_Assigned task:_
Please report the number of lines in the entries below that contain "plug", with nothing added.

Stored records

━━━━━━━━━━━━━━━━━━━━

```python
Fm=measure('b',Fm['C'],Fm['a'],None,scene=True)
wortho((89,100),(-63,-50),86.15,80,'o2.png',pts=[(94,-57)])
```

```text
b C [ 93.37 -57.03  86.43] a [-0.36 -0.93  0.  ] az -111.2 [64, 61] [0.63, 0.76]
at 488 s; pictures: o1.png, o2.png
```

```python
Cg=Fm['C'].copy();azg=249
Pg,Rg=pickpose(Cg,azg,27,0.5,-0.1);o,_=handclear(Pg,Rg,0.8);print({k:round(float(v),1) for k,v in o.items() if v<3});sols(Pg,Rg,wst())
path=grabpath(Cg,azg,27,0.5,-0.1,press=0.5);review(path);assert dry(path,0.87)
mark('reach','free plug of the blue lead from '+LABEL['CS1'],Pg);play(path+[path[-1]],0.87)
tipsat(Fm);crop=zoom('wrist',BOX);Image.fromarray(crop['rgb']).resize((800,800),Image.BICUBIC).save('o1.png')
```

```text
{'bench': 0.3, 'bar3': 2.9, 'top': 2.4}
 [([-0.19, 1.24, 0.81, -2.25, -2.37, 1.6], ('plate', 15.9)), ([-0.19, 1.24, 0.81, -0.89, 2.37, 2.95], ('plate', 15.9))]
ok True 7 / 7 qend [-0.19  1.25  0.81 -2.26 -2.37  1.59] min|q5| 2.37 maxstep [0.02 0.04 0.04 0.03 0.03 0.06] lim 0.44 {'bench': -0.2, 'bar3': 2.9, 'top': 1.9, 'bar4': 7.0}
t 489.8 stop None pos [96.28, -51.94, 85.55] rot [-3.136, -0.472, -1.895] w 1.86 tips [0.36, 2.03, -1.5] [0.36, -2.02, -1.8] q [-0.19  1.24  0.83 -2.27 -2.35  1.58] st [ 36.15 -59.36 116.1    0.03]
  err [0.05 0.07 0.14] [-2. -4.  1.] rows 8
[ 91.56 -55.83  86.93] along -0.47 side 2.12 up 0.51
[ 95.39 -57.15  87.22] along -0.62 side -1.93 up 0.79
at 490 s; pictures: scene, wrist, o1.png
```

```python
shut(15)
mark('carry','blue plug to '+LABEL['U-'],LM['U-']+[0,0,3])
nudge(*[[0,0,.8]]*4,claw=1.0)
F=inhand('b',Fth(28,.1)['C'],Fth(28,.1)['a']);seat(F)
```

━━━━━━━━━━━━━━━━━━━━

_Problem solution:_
2